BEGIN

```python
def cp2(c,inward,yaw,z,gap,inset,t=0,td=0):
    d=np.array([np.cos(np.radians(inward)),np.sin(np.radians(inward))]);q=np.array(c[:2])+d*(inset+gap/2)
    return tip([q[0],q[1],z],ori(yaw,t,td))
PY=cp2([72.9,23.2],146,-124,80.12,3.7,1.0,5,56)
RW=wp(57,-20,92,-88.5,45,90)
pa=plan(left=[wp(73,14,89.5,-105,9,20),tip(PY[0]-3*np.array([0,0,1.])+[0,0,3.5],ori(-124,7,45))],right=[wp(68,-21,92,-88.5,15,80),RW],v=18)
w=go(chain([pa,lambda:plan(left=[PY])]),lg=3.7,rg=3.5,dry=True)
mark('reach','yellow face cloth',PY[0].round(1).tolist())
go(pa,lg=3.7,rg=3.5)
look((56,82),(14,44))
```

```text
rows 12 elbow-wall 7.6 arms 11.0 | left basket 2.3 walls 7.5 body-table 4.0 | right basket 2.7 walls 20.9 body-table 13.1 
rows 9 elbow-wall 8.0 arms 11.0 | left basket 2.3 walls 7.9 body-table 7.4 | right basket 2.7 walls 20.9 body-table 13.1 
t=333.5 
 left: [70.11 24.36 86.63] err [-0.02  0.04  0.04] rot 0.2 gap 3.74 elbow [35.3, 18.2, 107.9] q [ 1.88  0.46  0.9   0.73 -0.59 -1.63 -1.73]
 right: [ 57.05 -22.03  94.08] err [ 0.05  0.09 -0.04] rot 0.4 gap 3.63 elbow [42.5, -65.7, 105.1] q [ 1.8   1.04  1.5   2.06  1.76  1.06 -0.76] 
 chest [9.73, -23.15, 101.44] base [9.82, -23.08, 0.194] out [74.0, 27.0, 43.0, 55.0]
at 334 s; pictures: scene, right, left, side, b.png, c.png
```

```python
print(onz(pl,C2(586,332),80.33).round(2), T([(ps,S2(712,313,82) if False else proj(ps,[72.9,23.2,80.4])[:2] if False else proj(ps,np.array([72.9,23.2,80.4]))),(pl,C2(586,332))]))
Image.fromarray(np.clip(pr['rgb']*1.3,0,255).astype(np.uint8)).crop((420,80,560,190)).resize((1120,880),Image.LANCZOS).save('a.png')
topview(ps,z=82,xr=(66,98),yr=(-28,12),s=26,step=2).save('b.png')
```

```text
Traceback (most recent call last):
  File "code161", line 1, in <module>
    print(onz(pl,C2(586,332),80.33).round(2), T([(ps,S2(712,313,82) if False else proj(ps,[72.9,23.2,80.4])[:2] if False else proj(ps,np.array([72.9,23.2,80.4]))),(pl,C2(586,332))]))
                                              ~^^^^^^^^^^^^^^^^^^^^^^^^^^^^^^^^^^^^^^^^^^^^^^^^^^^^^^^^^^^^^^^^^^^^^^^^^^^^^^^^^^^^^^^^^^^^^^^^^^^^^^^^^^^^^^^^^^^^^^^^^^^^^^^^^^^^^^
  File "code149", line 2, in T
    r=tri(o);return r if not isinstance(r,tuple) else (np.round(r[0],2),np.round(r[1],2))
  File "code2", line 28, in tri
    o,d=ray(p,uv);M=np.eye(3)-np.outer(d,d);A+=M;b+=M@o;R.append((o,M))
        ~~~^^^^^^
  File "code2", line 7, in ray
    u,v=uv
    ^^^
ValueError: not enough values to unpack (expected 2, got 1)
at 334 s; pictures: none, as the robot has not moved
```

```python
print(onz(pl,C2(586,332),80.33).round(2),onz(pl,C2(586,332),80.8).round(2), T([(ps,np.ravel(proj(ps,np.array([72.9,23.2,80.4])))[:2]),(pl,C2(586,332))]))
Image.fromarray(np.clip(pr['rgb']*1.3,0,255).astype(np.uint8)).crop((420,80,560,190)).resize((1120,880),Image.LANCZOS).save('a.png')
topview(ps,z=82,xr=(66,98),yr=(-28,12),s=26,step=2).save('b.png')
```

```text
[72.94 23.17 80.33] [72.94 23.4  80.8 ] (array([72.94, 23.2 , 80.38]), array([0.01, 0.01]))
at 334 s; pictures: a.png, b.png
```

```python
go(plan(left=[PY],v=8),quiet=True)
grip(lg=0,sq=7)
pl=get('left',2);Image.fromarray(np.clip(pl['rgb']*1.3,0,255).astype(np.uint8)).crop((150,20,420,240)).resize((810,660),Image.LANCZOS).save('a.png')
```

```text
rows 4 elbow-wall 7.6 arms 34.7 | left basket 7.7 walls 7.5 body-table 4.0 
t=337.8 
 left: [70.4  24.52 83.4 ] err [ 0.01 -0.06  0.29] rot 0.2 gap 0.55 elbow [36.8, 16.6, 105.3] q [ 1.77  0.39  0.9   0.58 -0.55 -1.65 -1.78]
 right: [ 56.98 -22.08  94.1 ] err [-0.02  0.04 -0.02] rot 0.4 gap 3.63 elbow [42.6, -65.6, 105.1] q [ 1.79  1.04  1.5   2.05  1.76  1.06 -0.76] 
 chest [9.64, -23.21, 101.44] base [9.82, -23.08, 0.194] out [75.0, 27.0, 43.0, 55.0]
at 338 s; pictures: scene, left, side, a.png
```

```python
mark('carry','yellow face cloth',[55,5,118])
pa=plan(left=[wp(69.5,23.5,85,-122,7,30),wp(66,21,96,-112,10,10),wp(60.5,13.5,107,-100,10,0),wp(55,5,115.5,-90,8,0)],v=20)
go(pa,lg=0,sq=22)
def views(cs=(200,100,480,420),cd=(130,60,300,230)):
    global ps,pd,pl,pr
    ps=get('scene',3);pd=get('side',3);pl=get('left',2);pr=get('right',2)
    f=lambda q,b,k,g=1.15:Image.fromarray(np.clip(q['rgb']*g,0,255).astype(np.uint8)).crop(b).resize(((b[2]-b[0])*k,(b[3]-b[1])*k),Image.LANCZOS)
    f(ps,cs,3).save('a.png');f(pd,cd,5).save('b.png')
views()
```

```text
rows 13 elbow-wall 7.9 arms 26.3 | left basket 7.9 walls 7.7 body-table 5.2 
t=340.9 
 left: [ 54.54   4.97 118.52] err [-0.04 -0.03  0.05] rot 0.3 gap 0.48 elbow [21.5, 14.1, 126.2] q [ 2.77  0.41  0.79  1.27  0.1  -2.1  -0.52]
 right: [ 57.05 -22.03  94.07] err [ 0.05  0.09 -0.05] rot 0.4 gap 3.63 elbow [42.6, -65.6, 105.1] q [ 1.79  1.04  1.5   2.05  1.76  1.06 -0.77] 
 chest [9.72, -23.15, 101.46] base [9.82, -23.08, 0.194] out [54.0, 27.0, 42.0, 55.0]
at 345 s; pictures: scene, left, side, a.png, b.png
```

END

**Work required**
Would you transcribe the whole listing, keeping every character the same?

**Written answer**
```python
def cp2(c,inward,yaw,z,gap,inset,t=0,td=0):
    d=np.array([np.cos(np.radians(inward)),np.sin(np.radians(inward))]);q=np.array(c[:2])+d*(inset+gap/2)
    return tip([q[0],q[1],z],ori(yaw,t,td))
PY=cp2([72.9,23.2],146,-124,80.12,3.7,1.0,5,56)
RW=wp(57,-20,92,-88.5,45,90)
pa=plan(left=[wp(73,14,89.5,-105,9,20),tip(PY[0]-3*np.array([0,0,1.])+[0,0,3.5],ori(-124,7,45))],right=[wp(68,-21,92,-88.5,15,80),RW],v=18)
w=go(chain([pa,lambda:plan(left=[PY])]),lg=3.7,rg=3.5,dry=True)
mark('reach','yellow face cloth',PY[0].round(1).tolist())
go(pa,lg=3.7,rg=3.5)
look((56,82),(14,44))
```

```text
rows 12 elbow-wall 7.6 arms 11.0 | left basket 2.3 walls 7.5 body-table 4.0 | right basket 2.7 walls 20.9 body-table 13.1 
rows 9 elbow-wall 8.0 arms 11.0 | left basket 2.3 walls 7.9 body-table 7.4 | right basket 2.7 walls 20.9 body-table 13.1 
t=333.5 
 left: [70.11 24.36 86.63] err [-0.02  0.04  0.04] rot 0.2 gap 3.74 elbow [35.3, 18.2, 107.9] q [ 1.88  0.46  0.9   0.73 -0.59 -1.63 -1.73]
 right: [ 57.05 -22.03  94.08] err [ 0.05  0.09 -0.04] rot 0.4 gap 3.63 elbow [42.5, -65.7, 105.1] q [ 1.8   1.04  1.5   2.06  1.76  1.06 -0.76] 
 chest [9.73, -23.15, 101.44] base [9.82, -23.08, 0.194] out [74.0, 27.0, 43.0, 55.0]
at 334 s; pictures: scene, right, left, side, b.png, c.png
```

```python
print(onz(pl,C2(586,332),80.33).round(2), T([(ps,S2(712,313,82) if False else proj(ps,[72.9,23.2,80.4])[:2] if False else proj(ps,np.array([72.9,23.2,80.4]))),(pl,C2(586,332))]))
Image.fromarray(np.clip(pr['rgb']*1.3,0,255).astype(np.uint8)).crop((420,80,560,190)).resize((1120,880),Image.LANCZOS).save('a.png')
topview(ps,z=82,xr=(66,98),yr=(-28,12),s=26,step=2).save('b.png')
```

```text
Traceback (most recent call last):
  File "code161", line 1, in <module>
    print(onz(pl,C2(586,332),80.33).round(2), T([(ps,S2(712,313,82) if False else proj(ps,[72.9,23.2,80.4])[:2] if False else proj(ps,np.array([72.9,23.2,80.4]))),(pl,C2(586,332))]))
                                              ~^^^^^^^^^^^^^^^^^^^^^^^^^^^^^^^^^^^^^^^^^^^^^^^^^^^^^^^^^^^^^^^^^^^^^^^^^^^^^^^^^^^^^^^^^^^^^^^^^^^^^^^^^^^^^^^^^^^^^^^^^^^^^^^^^^^^^^
  File "code149", line 2, in T
    r=tri(o);return r if not isinstance(r,tuple) else (np.round(r[0],2),np.round(r[1],2))
  File "code2", line 28, in tri
    o,d=ray(p,uv);M=np.eye(3)-np.outer(d,d);A+=M;b+=M@o;R.append((o,M))
        ~~~^^^^^^
  File "code2", line 7, in ray
    u,v=uv
    ^^^
ValueError: not enough values to unpack (expected 2, got 1)
at 334 s; pictures: none, as the robot has not moved
```

```python
print(onz(pl,C2(586,332),80.33).round(2),onz(pl,C2(586,332),80.8).round(2), T([(ps,np.ravel(proj(ps,np.array([72.9,23.2,80.4])))[:2]),(pl,C2(586,332))]))
Image.fromarray(np.clip(pr['rgb']*1.3,0,255).astype(np.uint8)).crop((420,80,560,190)).resize((1120,880),Image.LANCZOS).save('a.png')
topview(ps,z=82,xr=(66,98),yr=(-28,12),s=26,step=2).save('b.png')
```

```text
[72.94 23.17 80.33] [72.94 23.4  80.8 ] (array([72.94, 23.2 , 80.38]), array([0.01, 0.01]))
at 334 s; pictures: a.png, b.png
```

```python
go(plan(left=[PY],v=8),quiet=True)
grip(lg=0,sq=7)
pl=get('left',2);Image.fromarray(np.clip(pl['rgb']*1.3,0,255).astype(np.uint8)).crop((150,20,420,240)).resize((810,660),Image.LANCZOS).save('a.png')
```

```text
rows 4 elbow-wall 7.6 arms 34.7 | left basket 7.7 walls 7.5 body-table 4.0 
t=337.8 
 left: [70.4  24.52 83.4 ] err [ 0.01 -0.06  0.29] rot 0.2 gap 0.55 elbow [36.8, 16.6, 105.3] q [ 1.77  0.39  0.9   0.58 -0.55 -1.65 -1.78]
 right: [ 56.98 -22.08  94.1 ] err [-0.02  0.04 -0.02] rot 0.4 gap 3.63 elbow [42.6, -65.6, 105.1] q [ 1.79  1.04  1.5   2.05  1.76  1.06 -0.76] 
 chest [9.64, -23.21, 101.44] base [9.82, -23.08, 0.194] out [75.0, 27.0, 43.0, 55.0]
at 338 s; pictures: scene, left, side, a.png
```

```python
mark('carry','yellow face cloth',[55,5,118])
pa=plan(left=[wp(69.5,23.5,85,-122,7,30),wp(66,21,96,-112,10,10),wp(60.5,13.5,107,-100,10,0),wp(55,5,115.5,-90,8,0)],v=20)
go(pa,lg=0,sq=22)
def views(cs=(200,100,480,420),cd=(130,60,300,230)):
    global ps,pd,pl,pr
    ps=get('scene',3);pd=get('side',3);pl=get('left',2);pr=get('right',2)
    f=lambda q,b,k,g=1.15:Image.fromarray(np.clip(q['rgb']*g,0,255).astype(np.uint8)).crop(b).resize(((b[2]-b[0])*k,(b[3]-b[1])*k),Image.LANCZOS)
    f(ps,cs,3).save('a.png');f(pd,cd,5).save('b.png')
views()
```

```text
rows 13 elbow-wall 7.9 arms 26.3 | left basket 7.9 walls 7.7 body-table 5.2 
t=340.9 
 left: [ 54.54   4.97 118.52] err [-0.04 -0.03  0.05] rot 0.3 gap 0.48 elbow [21.5, 14.1, 126.2] q [ 2.77  0.41  0.79  1.27  0.1  -2.1  -0.52]
 right: [ 57.05 -22.03  94.07] err [ 0.05  0.09 -0.05] rot 0.4 gap 3.63 elbow [42.6, -65.6, 105.1] q [ 1.79  1.04  1.5   2.05  1.76  1.06 -0.77] 
 chest [9.72, -23.15, 101.46] base [9.82, -23.08, 0.194] out [54.0, 27.0, 42.0, 55.0]
at 345 s; pictures: scene, left, side, a.png, b.png
```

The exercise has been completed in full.